Une myopie stratégique, un roman hors du temps – sur M. d’Antonio Scurati
Sortir un roman en trois volumes sur Mussolini pour le centenaire de l’arrivée au pouvoir du fascisme en Italie est une énorme responsabilité. D’autant plus qu’il était fort probable que ce roman, plus que tout autre livre d’histoire, devienne un best-seller, traduit en plusieurs langues presque immédiatement après sa publication. La responsabilité est d’autant plus grande qu’il s’agit, pour Antonio Scurati, de « ramener le fascisme sur terre, de l’appréhender réellement comme seule la littérature peut le faire lorsqu’elle s’attache aux détails de la vie matérielle[1]». L’auteur n’a donc pas eu l’intention d’écrire un roman mais un « roman documentaire », jouant délibérément sur la frontière floue entre histoire et fiction, ou plutôt sur « l’imbrication » des deux genres dans une époque qui, selon lui, invite « plutôt à une coopération entre la rigueur de la science historique et l’art du récit fictionnel[2]».

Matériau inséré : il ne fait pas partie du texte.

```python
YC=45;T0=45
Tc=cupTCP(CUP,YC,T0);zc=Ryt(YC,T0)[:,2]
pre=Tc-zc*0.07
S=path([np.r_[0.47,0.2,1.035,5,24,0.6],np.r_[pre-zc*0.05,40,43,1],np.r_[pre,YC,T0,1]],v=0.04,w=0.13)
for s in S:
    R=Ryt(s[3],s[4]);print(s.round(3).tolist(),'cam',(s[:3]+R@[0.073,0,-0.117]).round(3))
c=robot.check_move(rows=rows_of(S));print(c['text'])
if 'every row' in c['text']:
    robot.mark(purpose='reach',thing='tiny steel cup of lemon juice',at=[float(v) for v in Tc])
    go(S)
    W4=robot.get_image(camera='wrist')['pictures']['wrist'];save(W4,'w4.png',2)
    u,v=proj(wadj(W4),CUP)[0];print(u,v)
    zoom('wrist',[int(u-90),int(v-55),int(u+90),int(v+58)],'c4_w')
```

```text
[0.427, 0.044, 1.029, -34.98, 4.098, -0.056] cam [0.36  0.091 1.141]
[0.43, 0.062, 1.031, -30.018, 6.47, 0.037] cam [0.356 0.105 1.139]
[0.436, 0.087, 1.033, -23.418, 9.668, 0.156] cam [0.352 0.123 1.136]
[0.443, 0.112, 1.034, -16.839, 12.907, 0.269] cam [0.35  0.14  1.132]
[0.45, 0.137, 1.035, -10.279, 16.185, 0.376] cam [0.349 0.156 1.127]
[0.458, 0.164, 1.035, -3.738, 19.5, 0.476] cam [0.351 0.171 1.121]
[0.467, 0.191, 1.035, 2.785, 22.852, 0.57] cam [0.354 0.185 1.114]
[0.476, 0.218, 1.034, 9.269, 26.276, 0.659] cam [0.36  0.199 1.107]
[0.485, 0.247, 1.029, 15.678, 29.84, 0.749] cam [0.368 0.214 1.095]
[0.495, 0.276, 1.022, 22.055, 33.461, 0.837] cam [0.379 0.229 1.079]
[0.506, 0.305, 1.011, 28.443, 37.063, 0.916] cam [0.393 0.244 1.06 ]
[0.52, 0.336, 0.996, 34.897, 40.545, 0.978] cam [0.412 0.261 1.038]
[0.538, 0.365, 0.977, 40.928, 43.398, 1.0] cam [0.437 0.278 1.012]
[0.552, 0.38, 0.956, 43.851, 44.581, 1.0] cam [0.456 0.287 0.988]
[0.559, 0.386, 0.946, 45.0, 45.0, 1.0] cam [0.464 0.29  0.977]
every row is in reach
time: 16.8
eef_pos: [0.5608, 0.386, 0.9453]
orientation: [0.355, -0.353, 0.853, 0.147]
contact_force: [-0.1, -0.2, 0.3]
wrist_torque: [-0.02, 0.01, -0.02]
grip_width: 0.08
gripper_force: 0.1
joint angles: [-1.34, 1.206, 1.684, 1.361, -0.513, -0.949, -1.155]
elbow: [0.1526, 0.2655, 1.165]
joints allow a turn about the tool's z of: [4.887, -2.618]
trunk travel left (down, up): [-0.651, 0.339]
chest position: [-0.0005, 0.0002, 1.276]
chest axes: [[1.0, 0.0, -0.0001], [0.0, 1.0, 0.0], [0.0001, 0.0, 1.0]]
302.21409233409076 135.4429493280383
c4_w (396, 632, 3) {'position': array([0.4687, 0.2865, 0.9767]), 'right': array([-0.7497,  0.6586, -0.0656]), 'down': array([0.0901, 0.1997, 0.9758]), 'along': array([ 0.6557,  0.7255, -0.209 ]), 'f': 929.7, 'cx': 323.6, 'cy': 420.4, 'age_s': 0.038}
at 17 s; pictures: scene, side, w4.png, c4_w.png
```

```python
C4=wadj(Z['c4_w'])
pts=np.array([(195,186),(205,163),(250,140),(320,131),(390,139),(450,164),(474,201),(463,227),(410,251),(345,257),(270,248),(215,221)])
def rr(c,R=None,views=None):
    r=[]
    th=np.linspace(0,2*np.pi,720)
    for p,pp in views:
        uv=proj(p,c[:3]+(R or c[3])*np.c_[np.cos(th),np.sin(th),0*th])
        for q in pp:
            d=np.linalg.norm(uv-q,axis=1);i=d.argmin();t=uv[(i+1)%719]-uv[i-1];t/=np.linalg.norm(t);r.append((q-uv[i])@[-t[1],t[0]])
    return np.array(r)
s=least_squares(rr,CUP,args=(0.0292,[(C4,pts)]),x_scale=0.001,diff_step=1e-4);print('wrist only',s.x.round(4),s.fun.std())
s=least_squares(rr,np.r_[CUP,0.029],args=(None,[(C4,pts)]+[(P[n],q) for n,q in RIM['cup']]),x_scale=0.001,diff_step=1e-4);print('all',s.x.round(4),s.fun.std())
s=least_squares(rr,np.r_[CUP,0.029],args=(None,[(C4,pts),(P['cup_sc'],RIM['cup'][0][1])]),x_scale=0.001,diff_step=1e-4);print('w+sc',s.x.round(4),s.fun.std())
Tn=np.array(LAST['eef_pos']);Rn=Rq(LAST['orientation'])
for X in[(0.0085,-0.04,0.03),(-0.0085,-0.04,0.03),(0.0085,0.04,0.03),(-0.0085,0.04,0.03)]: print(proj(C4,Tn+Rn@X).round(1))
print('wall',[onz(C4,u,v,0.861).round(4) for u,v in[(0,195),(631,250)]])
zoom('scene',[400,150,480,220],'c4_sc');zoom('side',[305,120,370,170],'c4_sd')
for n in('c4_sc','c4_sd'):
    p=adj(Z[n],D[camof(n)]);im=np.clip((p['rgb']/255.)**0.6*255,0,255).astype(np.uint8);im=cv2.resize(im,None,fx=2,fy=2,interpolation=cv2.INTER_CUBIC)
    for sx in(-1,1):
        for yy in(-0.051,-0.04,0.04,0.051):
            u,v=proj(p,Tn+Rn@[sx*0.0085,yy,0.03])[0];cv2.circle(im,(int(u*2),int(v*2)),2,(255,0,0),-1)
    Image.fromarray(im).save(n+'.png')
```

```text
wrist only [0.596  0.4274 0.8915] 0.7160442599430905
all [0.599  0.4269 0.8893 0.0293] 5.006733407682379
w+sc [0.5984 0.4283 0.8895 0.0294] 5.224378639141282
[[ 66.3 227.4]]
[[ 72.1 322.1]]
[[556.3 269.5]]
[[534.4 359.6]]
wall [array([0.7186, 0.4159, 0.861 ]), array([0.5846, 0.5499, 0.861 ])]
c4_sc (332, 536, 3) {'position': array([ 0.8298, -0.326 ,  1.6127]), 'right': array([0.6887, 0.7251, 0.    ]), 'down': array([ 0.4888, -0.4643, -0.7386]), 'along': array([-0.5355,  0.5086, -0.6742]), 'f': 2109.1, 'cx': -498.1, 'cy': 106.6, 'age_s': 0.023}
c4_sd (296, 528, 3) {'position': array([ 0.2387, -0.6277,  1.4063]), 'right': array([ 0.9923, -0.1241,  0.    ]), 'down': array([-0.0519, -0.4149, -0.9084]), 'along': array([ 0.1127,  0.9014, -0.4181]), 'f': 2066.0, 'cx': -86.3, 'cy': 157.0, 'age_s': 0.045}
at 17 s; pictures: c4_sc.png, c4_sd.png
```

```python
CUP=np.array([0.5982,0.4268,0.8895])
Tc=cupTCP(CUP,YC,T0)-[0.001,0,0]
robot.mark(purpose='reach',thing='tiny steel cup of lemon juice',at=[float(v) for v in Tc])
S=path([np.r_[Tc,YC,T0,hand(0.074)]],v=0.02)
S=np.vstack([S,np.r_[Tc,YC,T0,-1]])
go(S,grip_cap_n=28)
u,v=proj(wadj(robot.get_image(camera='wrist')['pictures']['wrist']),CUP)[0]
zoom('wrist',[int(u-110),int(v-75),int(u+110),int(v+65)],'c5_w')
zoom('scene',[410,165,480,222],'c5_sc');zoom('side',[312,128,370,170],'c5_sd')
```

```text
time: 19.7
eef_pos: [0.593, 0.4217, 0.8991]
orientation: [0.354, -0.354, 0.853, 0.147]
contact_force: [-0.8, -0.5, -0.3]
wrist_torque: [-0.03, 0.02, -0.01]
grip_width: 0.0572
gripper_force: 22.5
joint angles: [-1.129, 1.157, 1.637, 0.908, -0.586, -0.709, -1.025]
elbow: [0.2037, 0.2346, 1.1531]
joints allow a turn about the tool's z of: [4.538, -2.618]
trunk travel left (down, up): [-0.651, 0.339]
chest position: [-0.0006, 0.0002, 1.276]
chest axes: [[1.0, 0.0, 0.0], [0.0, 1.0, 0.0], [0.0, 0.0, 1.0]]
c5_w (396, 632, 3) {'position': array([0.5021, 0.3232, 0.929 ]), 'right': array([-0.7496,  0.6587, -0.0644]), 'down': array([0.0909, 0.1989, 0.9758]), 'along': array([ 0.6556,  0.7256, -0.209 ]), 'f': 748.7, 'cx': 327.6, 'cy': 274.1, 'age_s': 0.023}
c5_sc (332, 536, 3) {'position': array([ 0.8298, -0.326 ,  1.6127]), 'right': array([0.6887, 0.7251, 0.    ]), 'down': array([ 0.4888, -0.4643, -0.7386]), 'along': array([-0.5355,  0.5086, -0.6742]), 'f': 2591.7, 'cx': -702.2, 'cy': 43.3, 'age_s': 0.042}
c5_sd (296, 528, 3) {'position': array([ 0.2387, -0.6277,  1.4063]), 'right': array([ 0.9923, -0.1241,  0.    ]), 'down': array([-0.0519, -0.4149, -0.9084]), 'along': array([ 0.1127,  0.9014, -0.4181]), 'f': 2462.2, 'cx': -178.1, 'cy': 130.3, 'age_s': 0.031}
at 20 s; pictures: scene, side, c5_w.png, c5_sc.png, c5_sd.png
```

Ce faisant, Antonio Scurati puise à la source de Temps et récit de Paul Ricœur, lorsque ce dernier insiste, notamment, sur le fait que la fiction implique davantage le lecteur, « lui fait baisser sa garde » et concède à l’auteur le « droit exorbitant de connaître les âmes[3]».
Après tout, l’écriture historique n’imite-t-elle pas la fiction lorsqu’elle comble le manque de traces par l’intelligence sensible du récit, par l’imagination et la sympathie curieuse ? L’appréhension du passé, « wie es eigentlich gewesen ist », ne présuppose-t-elle pas la capacité de l’historien à s’immerger dans d’autres mondes, à les faire sien et à les transmettre ? Le face-à-face du Même à l’Autre permet à la fiction d’imiter l’histoire et à l’histoire d’emprunter à la fiction. Quant aux historiens « professionnels », ils se révèlent souvent incapables de s’adresser à un public plus large et maladroits lorsqu’ils tentent d’utiliser l’art littéraire, d’autant plus indispensable lorsqu’il s’agit d’une biographie ou d’une biographie collective, comme l’a privilégiée Scurati.